Byliśmy uzdrowiskiem już przed wojną, więc nie ma przeszkód, żebyśmy znowu się nim stali — mówi Żywisław Zasiadczuk, sołtys Bystrej. Bystra to jedna z najbardziej urokliwych miejscowości nie tylko w powiecie, ale w całym województwie. Może świadczyć o tym fakt, że w 2004 roku została uznana najpiękniejszą wsią województwa śląskiego. Kilka dni temu pojawił się pomysł, żeby wykorzystać naturalne walory miejscowości.
Podczas jubileuszu 20-lecia Towarzystwa Przyjaciół Bystrej dyskutowano między innymi nad powrotem do statusu uzdrowiska. Pomysł popierają mieszkańcy, rada sołecka oraz władze gminy. Ponieważ prace nad powrotem do uzdrowiska dopiero się rozpoczęły, więc nikt w Bystrej nie potrafi dokładnie powiedzieć jakie warunki trzeba spełnić.
Na pewno musimy dokończyć kanalizowanie miejscowości oraz raz na zawsze załatwić problem śmieci. Ekologia jest podstawą. Dzięki specjalistycznym badaniom dowiedzieliśmy się o istnieniu wód termalnych.
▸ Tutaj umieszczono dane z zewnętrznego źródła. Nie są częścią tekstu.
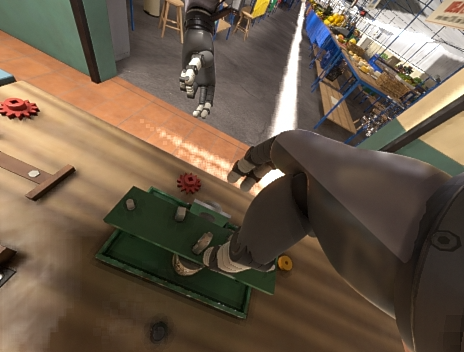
Są jednak bardzo głęboko, może nawet kilometr pod ziemią, dlatego ich wykorzystanie byłoby bardzo kosztowne — przyznał sołtys.
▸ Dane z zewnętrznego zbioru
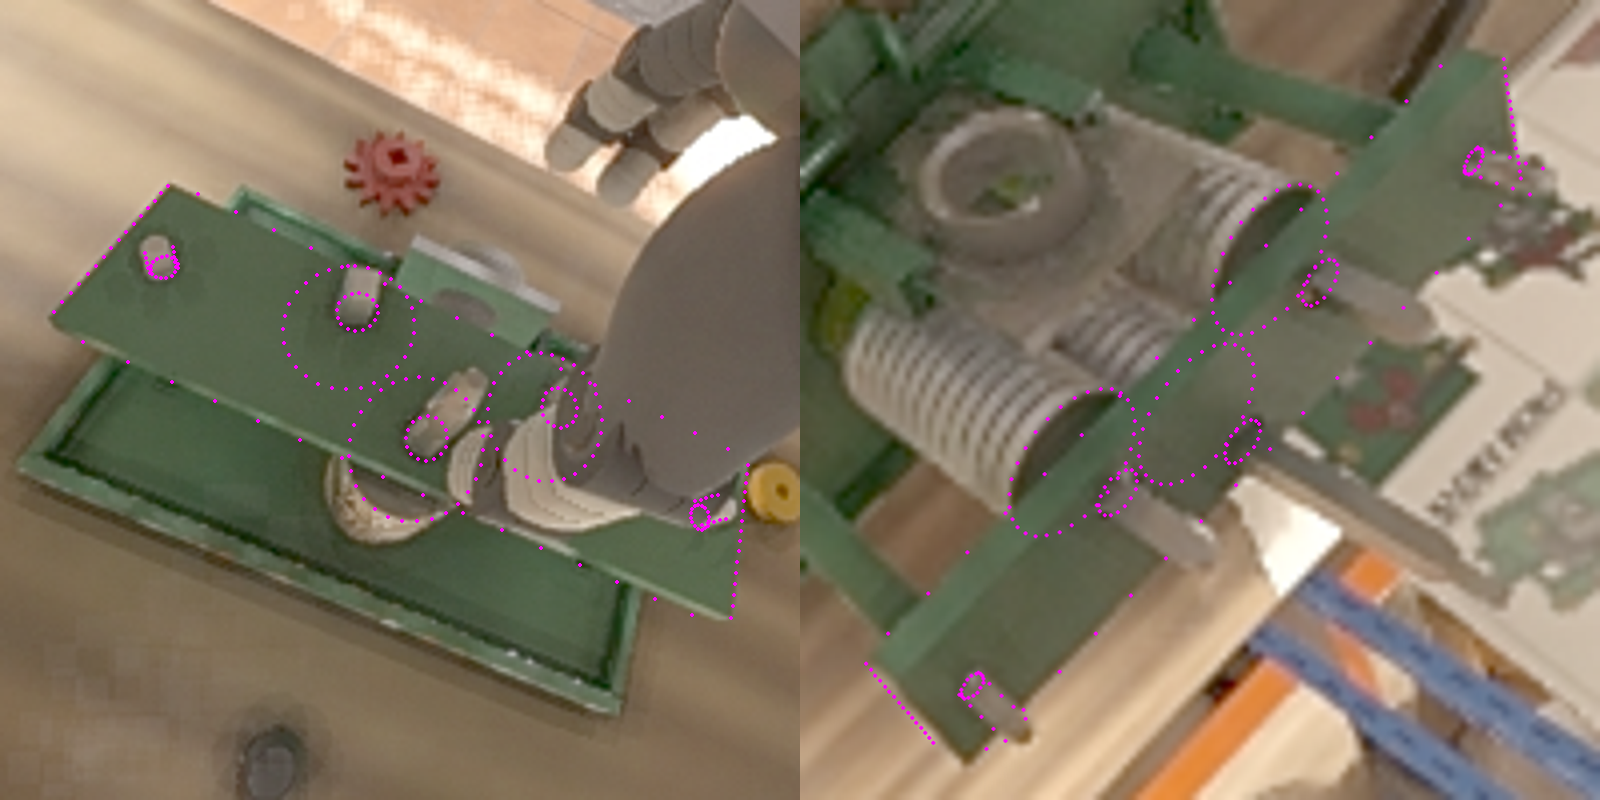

Jadwiga Kolarczyk, prezes Towarzystwa Przyjaciół Bystrej przyznała, że według dokumentów, przed laty Bystra była uzdrowiskiem.Pułkownik dr Marian Szarewski prowadził trzy wille, które były nazywane „Uzdrowiskiem Szarewskiego”. Było to w latach 30. poprzedniego stulecia. Na spotkaniu jubileuszowym rzeczywiście pojawił się pomysł powrotu do uzdrowiska, ale na tym koniec. Nie wiem czy to będzie takie proste — przyznała Kolarczyk.
Gmina zrobiła już kilka lat temu pierwszy krok w stronę uzdrowiska. W 1990 roku Wilkowice zapisały się do Izby Uzdrowisk Polskich. Na tym się jednak skończyło.